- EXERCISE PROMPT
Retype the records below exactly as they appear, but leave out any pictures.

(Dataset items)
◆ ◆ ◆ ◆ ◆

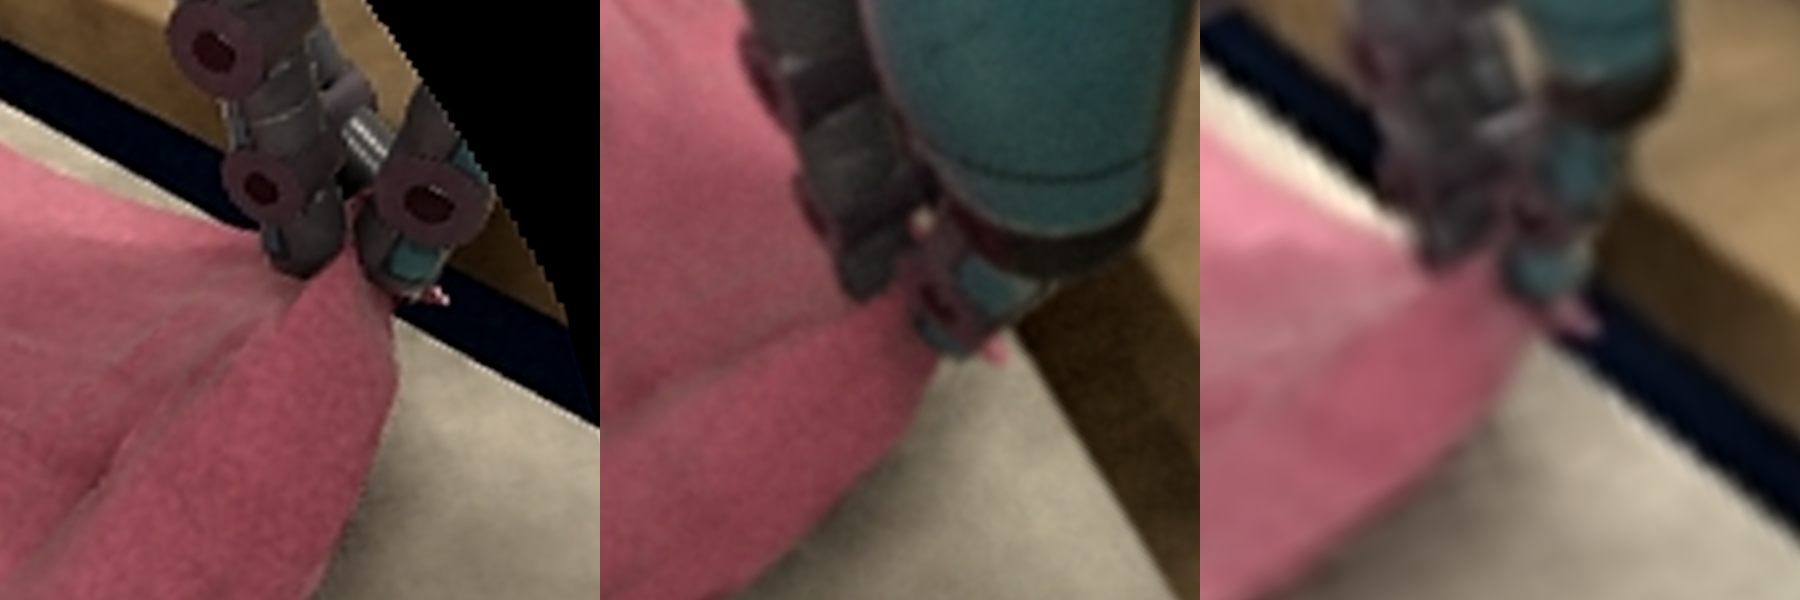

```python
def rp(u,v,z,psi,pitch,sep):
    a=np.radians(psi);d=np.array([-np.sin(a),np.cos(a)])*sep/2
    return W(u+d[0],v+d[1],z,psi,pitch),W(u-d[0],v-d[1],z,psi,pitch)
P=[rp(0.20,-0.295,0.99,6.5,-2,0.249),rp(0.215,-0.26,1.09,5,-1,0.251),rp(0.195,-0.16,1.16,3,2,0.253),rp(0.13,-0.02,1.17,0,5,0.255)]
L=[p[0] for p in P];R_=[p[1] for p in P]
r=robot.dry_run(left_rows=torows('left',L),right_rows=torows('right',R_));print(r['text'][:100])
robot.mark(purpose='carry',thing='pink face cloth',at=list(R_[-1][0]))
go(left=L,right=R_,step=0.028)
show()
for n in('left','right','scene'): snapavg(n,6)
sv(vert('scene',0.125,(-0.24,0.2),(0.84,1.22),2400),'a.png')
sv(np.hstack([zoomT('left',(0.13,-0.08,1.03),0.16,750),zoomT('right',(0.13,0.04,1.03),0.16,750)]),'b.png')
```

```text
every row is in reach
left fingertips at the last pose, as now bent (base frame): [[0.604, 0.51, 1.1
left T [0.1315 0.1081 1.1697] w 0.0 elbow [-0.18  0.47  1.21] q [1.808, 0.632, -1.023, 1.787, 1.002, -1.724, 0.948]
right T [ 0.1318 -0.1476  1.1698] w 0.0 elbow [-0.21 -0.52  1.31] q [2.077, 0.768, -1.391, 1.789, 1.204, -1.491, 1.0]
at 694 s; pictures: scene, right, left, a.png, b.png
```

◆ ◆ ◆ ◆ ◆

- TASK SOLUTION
```python
def rp(u,v,z,psi,pitch,sep):
    a=np.radians(psi);d=np.array([-np.sin(a),np.cos(a)])*sep/2
    return W(u+d[0],v+d[1],z,psi,pitch),W(u-d[0],v-d[1],z,psi,pitch)
P=[rp(0.20,-0.295,0.99,6.5,-2,0.249),rp(0.215,-0.26,1.09,5,-1,0.251),rp(0.195,-0.16,1.16,3,2,0.253),rp(0.13,-0.02,1.17,0,5,0.255)]
L=[p[0] for p in P];R_=[p[1] for p in P]
r=robot.dry_run(left_rows=torows('left',L),right_rows=torows('right',R_));print(r['text'][:100])
robot.mark(purpose='carry',thing='pink face cloth',at=list(R_[-1][0]))
go(left=L,right=R_,step=0.028)
show()
for n in('left','right','scene'): snapavg(n,6)
sv(vert('scene',0.125,(-0.24,0.2),(0.84,1.22),2400),'a.png')
sv(np.hstack([zoomT('left',(0.13,-0.08,1.03),0.16,750),zoomT('right',(0.13,0.04,1.03),0.16,750)]),'b.png')
```

```text
every row is in reach
left fingertips at the last pose, as now bent (base frame): [[0.604, 0.51, 1.1
left T [0.1315 0.1081 1.1697] w 0.0 elbow [-0.18  0.47  1.21] q [1.808, 0.632, -1.023, 1.787, 1.002, -1.724, 0.948]
right T [ 0.1318 -0.1476  1.1698] w 0.0 elbow [-0.21 -0.52  1.31] q [2.077, 0.768, -1.391, 1.789, 1.204, -1.491, 1.0]
at 694 s; pictures: scene, right, left, a.png, b.png
```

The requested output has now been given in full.